Das sind die wirklich großen Fragen! Einige Leserinnen und Leser wissen, dass ich derzeit eine Reihe von Büchlein zum Wochenabschnitt herausgebe. Mit Originaltext, Übersetzung, Transliteration, Kommentar und einigen anderen »Features«. Da die Auflage winzig ist, denn die Zielgruppe (jüdisch, interessiert am Wochenabschnitt, inhaltlich zugewandt) ist es auch, ist »print on demand« die beste Alternative. Hier bietet sich Amazon an, denn bei Amazon kann man Bücher mit einer »hebräischen Öffnung« drucken lassen. Zudem kann hier der Preis sehr niedrig gehalten werden – es geht bei dem Projekt nicht um den Gewinn, sondern darum, die Büchlein verfügbar zu machen. Jede und jeder soll sie sich leisten können. Na klar, ich könnte auch irgendeine Organisation um Geld bitten und bei abschlägigem Bescheid einen Artikel darüber schreiben, wie mich Organisation XY »silenced«, aber das führt uns zu weit weg vom eigentlichen Thema.

Erfreulicherweise gibt es bei Amazon einen Freigabeprozess, sodass niemand groben Unfug treiben kann – in der Theorie. Der scheint seit einiger Zeit recht sensibel zu sein. Ich vermute, er ist eine Mischung aus Automatismus und menschlicher Zuarbeit.
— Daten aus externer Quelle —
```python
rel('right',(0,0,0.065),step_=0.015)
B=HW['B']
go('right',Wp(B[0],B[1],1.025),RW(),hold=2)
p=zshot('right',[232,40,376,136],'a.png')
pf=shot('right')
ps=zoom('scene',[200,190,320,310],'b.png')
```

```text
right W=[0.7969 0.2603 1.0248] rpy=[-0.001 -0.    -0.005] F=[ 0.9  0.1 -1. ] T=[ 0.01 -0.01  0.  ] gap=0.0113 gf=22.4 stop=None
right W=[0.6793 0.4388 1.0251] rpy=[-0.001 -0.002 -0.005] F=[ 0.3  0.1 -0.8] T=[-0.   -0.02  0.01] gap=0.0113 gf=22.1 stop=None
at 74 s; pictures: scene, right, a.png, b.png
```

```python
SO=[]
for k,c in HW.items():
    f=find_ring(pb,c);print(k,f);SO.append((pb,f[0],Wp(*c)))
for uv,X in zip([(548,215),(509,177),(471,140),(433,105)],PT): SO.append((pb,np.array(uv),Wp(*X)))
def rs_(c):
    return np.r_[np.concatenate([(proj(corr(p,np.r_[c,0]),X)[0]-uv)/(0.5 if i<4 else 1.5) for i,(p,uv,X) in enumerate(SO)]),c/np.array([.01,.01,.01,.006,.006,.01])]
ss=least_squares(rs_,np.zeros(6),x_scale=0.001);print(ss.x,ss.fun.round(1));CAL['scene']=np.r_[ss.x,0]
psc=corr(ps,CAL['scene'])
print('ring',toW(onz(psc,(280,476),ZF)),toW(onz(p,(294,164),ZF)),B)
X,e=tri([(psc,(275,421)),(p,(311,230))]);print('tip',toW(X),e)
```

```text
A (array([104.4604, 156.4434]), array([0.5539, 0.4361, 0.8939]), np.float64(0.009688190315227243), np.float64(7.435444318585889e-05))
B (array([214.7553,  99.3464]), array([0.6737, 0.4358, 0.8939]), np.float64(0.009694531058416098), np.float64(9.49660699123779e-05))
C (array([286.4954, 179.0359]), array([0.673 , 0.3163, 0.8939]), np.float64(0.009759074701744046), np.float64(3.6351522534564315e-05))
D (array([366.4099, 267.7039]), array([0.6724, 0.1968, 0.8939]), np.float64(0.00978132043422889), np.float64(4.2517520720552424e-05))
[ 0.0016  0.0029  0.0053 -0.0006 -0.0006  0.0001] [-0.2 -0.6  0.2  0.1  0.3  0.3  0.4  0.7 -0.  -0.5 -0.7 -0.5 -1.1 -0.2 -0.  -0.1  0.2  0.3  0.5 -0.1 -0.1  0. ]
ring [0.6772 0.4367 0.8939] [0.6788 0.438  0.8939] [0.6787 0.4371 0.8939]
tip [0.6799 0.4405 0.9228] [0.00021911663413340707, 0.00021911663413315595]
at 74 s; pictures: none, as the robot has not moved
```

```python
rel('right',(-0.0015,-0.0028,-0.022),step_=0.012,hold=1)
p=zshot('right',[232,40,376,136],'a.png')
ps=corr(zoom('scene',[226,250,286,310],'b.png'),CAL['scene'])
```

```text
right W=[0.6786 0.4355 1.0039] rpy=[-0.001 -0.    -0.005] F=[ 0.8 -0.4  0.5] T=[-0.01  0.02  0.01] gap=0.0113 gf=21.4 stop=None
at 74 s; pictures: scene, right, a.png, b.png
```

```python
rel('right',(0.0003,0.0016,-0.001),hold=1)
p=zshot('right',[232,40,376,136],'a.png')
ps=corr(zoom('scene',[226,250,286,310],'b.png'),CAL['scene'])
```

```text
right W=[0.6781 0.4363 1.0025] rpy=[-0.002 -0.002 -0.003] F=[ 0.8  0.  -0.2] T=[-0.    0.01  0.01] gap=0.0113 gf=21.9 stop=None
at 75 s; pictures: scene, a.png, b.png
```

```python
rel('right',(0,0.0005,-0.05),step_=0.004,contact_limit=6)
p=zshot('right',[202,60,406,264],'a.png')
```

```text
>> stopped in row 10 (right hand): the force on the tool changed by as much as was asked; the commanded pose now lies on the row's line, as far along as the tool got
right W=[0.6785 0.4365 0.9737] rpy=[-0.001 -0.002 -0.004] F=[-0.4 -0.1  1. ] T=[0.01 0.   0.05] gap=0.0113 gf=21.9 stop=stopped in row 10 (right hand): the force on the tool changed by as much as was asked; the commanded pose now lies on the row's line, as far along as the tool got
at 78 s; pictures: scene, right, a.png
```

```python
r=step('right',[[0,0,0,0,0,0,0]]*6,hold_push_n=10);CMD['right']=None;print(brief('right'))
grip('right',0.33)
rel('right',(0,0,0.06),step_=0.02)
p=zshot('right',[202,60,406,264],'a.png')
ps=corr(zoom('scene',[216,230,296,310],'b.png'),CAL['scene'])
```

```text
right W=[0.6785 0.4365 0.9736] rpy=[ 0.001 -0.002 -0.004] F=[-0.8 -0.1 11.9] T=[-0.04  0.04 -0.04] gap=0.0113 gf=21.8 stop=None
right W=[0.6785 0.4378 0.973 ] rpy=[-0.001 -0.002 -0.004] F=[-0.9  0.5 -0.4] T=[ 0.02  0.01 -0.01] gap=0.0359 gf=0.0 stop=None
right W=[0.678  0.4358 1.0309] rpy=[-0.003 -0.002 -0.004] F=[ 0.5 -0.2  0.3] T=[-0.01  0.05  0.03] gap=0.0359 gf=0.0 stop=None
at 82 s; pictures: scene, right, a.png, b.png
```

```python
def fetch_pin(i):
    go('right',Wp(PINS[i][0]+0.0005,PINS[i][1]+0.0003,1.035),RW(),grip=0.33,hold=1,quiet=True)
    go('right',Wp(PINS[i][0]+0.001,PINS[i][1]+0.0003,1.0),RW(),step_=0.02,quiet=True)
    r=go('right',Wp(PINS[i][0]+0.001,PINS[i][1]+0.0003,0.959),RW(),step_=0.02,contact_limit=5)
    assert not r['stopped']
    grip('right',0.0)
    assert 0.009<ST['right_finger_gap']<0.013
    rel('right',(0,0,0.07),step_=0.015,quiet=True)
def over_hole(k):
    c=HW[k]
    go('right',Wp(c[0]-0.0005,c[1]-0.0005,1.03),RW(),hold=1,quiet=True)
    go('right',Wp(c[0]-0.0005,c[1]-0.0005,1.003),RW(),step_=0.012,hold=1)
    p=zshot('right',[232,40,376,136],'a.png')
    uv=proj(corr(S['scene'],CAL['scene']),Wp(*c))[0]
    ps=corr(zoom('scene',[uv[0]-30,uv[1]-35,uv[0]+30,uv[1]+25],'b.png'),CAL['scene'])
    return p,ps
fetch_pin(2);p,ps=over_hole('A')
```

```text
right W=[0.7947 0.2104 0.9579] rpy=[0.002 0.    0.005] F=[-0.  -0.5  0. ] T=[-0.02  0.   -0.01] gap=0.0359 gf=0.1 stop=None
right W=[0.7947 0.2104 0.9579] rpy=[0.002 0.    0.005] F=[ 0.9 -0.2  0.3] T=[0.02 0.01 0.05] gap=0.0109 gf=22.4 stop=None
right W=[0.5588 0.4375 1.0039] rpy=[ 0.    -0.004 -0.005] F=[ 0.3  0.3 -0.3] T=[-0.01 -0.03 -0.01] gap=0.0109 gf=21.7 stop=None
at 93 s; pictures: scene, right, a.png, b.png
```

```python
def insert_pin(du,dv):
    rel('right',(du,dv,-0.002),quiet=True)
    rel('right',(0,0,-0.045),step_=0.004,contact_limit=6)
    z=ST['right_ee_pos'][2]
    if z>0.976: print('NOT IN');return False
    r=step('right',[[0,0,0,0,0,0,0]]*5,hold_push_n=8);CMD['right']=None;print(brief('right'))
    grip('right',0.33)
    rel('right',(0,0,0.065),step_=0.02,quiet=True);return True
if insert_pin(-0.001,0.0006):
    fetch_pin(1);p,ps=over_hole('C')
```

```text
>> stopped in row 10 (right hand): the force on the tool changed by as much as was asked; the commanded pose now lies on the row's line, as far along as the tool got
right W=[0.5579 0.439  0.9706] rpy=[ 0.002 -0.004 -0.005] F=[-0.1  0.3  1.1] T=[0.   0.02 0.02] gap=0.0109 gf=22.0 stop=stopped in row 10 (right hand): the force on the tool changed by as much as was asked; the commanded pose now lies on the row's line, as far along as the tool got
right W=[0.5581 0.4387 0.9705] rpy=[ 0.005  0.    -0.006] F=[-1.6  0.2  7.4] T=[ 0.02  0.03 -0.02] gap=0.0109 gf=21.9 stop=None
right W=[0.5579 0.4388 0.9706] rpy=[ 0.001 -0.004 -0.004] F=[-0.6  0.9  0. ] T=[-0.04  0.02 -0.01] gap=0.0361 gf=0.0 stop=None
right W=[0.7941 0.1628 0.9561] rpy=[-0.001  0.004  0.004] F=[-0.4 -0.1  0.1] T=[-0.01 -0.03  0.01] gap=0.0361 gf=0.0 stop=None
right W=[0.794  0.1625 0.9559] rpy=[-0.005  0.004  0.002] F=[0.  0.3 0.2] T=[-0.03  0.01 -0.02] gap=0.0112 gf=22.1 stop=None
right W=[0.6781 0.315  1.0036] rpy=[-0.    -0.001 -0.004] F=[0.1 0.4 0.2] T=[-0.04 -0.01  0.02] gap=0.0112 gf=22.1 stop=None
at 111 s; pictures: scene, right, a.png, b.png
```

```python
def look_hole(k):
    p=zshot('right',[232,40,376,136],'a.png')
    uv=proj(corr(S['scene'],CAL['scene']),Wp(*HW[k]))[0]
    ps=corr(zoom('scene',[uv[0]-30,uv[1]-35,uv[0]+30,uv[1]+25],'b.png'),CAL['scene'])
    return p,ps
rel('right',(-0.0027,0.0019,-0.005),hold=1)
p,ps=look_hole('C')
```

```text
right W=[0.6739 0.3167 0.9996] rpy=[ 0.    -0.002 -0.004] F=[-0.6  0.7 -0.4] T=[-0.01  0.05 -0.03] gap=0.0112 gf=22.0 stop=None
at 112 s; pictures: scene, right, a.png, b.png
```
So erhielt ich für die Publikation von »Schemot«, also der ersten Paraschah des zweiten Buches Mosche eine Antwort, die sinngemäß lautete:

»Hallo. Ein Text in Ihrem Buch ist Public Domain. Sie müssen alle Beteiligten nennen, sonst kann das Buch nicht veröffentlicht werden. Antworten Sie auf diese Mail und reichen Sie die Angabe nach.« Die Prüfer scheinen sich entweder in einer anderen Zeitzone zu befinden, oder sie sind Nachteulen, denn die Nachricht wurde um 00:30 Uhr versendet. Also nahm ich an: OK. Die Zunz-Übersetzung, die ich in großen Teilen signifikant verändert habe, sollte vielleicht als solche markiert werden. Erneut zur Freigabe eingereicht und auf die Mail geantwortet. Die Antwort nach etwa 48 Stunden (wieder eine Nachteule):

»Hallo. Ein Text in Ihrem Buch ist Public Domain. Sie müssen alle Beteiligten nennen, sonst kann das Buch nicht veröffentlicht werden. Antworten Sie auf diese Mail und reichen Sie die Angabe nach.«

Aha. Da fehlten also noch Angaben. Alles geprüft und geantwortet, dass es mehr nicht gibt. Wieder eingereicht. Dann erreicht mich eine weitere Rückfrage (wieder sinngemäß): »Sie haben den oder die Übersetzer angegeben. Aber Sie müssen auch den Autor des Originaltextes nennen.« Amazon möchte also, dass ich eine Diskussion entscheide, die seit Jahrtausenden andauert: Wer hat die Torah geschrieben. Also antwortete ich auf die Mail: »G-tt?«. Die Tatsache, dass »Schemot« nun bei Amazon verfügbar ist, könnte bedeuten, dass sich ein Mensch mit der Antwort beschäftigt und eingesehen hat, oder, dass Angestellte von Amazon (hier »Vanessa«) die Diskussion entschieden haben. Ich weiß noch nicht, ob Ersteller christlicher Kommentare auf diese Frage einen Text von Julius Wellhausen einsenden müssen.

Aber die Geschichte endet hier nicht: Ich habe ein übersetztes und kommentiertes Büchlein mit dem Tischgebet hochgeladen. Die Mail traf auch bereits ein: »Ja, ja. Der Übersetzer wird genannt, aber WER hat den Originaltext geschrieben?« – … Mal schauen, was Amazon in diesem Fall entscheidet.

In Abwandlung von Eruwin 13b: »Da ertönte eine Hallstimme und sprach: Die Worte der einen und der anderen sind Worte des lebendigen G-ttes; jedoch ist die Halacha nach der Schule Amazons zu entscheiden.«

Der große, undurchschaubare, Organismus, der sich von Zeit zu Zeit per Mail meldet und sich zu den Menschen herablässt, hat ja auch etwas Metaphysisches.